Можно мне выйти из машины?" А Эйнштейн вначале испугается. Ну, он же всё время боится. Ё-моё, бедный! Значит, он думает и не знает, чего больше пугаться: того, что тот раньше времени начнет сопротивляться и тра-та-та, или… В общем, он говорит: "Конечно, выйди на лужок, погуляй".
И Дарвин говорит: "Спасибо", выходит из машины и взлетает. Ну, он так летит, оно ему не надо. То есть он выходит и писает. Что ему еще делать-вне машины? Он писает, потому что он дух, существующий вместе с телом, и телу же что-то нужно делать, да? Ну, вот, и он его писает… Он же не описывает машину? Нет, но если к нему подходит Эйнштейн, описывает ли он его?
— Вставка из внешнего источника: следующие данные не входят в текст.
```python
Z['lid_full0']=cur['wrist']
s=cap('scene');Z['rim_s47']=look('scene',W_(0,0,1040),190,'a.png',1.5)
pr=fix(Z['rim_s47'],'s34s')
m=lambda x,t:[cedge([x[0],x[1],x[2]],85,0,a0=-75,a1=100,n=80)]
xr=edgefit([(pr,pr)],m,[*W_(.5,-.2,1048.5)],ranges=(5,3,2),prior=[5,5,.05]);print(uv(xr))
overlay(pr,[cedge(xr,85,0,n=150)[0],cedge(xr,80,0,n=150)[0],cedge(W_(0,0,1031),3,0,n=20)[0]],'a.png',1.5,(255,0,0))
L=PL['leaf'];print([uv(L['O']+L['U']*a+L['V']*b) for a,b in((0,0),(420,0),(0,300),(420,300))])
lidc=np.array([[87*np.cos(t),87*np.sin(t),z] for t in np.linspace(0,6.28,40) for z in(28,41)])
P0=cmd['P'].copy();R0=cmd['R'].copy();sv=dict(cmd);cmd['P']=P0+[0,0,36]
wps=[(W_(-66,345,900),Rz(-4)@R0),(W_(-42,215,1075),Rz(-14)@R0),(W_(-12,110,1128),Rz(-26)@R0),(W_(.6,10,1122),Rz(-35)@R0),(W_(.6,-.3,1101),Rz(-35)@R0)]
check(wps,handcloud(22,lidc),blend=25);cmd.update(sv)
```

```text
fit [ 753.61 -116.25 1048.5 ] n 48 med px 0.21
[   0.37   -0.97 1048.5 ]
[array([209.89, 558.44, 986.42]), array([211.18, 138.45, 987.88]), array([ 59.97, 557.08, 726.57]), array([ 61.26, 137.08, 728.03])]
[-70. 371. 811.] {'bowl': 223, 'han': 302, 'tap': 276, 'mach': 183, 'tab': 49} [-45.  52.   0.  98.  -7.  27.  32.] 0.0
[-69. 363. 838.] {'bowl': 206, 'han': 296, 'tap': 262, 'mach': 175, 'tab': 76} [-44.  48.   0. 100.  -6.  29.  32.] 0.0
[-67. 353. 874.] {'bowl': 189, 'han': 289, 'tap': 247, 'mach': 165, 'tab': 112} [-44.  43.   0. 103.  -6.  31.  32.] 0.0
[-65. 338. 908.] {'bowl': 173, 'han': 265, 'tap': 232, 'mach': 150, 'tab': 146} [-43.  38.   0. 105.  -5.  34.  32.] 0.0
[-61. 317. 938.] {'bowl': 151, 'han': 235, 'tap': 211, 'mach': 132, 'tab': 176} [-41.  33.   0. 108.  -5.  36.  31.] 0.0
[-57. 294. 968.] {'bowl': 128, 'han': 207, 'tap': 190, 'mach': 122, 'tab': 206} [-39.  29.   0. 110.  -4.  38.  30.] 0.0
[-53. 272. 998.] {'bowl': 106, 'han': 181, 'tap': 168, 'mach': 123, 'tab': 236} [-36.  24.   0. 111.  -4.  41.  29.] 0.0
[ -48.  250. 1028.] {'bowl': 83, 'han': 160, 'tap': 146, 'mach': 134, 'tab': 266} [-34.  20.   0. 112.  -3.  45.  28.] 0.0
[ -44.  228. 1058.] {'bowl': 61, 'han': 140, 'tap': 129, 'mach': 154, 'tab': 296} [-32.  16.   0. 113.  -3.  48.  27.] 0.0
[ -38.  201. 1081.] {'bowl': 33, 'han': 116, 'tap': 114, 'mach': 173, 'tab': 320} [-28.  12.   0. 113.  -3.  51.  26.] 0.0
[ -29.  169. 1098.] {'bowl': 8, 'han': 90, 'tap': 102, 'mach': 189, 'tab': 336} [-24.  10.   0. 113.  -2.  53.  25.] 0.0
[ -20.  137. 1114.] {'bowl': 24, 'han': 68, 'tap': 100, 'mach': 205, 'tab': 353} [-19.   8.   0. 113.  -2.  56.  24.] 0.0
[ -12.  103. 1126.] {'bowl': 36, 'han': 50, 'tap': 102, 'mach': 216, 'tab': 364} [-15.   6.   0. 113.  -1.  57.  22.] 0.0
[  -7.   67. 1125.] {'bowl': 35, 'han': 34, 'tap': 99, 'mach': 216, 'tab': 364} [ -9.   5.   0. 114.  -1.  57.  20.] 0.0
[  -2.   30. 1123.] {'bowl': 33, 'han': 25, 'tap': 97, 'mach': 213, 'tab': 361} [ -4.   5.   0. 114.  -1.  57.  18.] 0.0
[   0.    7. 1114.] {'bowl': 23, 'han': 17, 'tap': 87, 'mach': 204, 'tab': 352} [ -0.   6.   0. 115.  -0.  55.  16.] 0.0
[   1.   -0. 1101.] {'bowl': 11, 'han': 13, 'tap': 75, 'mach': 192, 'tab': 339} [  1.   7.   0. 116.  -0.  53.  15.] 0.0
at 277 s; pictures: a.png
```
Да, он его описывает. Точно, Дарвин описывает Эйнштейна.
Смешно.
А Эйнштейну неприятно, ему мокро. Бедный, он же тело, и ему мокро. И к тому же он же делает различие между разными мочами. Он писает одной мочой, и она ему дорога и близка, а это чужая моча - Дарвина, которая на него попала, и ему, конечно, неприятно. "Вот видишь, - говорит он, - ты, наверное, понимаешь, да, за что страдаешь?" Они идут в машину. А Дарвин отвечает-ну да, что ему еще остается делать - он, конечно, отвечает Эйнштейну, он же его любит: "За то, что я описал твои штаны, и тебе теперь мокро и неприятно? И там волосы еще на ногах всякие… И тебе даже говорить об этом неприятно?" Эйнштейн говорит: "Да, мне и говорить об этом неприятно".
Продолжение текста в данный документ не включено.